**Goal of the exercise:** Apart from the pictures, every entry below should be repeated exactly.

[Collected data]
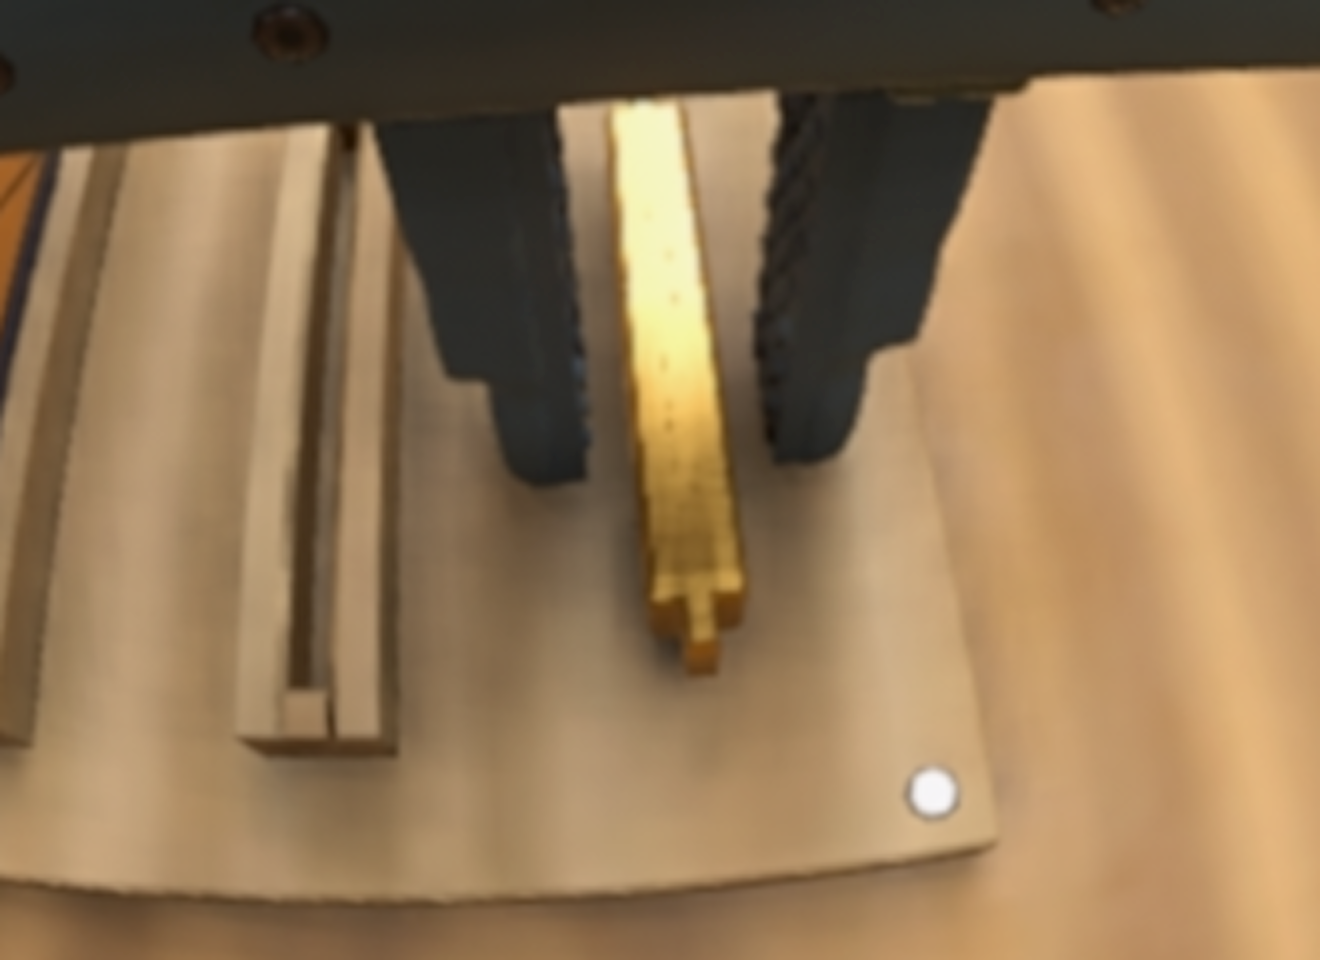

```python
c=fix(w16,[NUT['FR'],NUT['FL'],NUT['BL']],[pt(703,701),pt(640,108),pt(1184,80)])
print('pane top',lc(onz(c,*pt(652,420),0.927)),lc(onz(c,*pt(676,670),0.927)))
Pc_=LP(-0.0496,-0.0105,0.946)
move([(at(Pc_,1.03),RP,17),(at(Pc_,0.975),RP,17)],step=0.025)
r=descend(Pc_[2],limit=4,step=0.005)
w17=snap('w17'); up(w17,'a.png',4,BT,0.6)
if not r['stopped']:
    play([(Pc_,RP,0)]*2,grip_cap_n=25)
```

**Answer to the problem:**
```python
c=fix(w16,[NUT['FR'],NUT['FL'],NUT['BL']],[pt(703,701),pt(640,108),pt(1184,80)])
print('pane top',lc(onz(c,*pt(652,420),0.927)),lc(onz(c,*pt(676,670),0.927)))
Pc_=LP(-0.0496,-0.0105,0.946)
move([(at(Pc_,1.03),RP,17),(at(Pc_,0.975),RP,17)],step=0.025)
r=descend(Pc_[2],limit=4,step=0.005)
w17=snap('w17'); up(w17,'a.png',4,BT,0.6)
if not r['stopped']:
    play([(Pc_,RP,0)]*2,grip_cap_n=25)
```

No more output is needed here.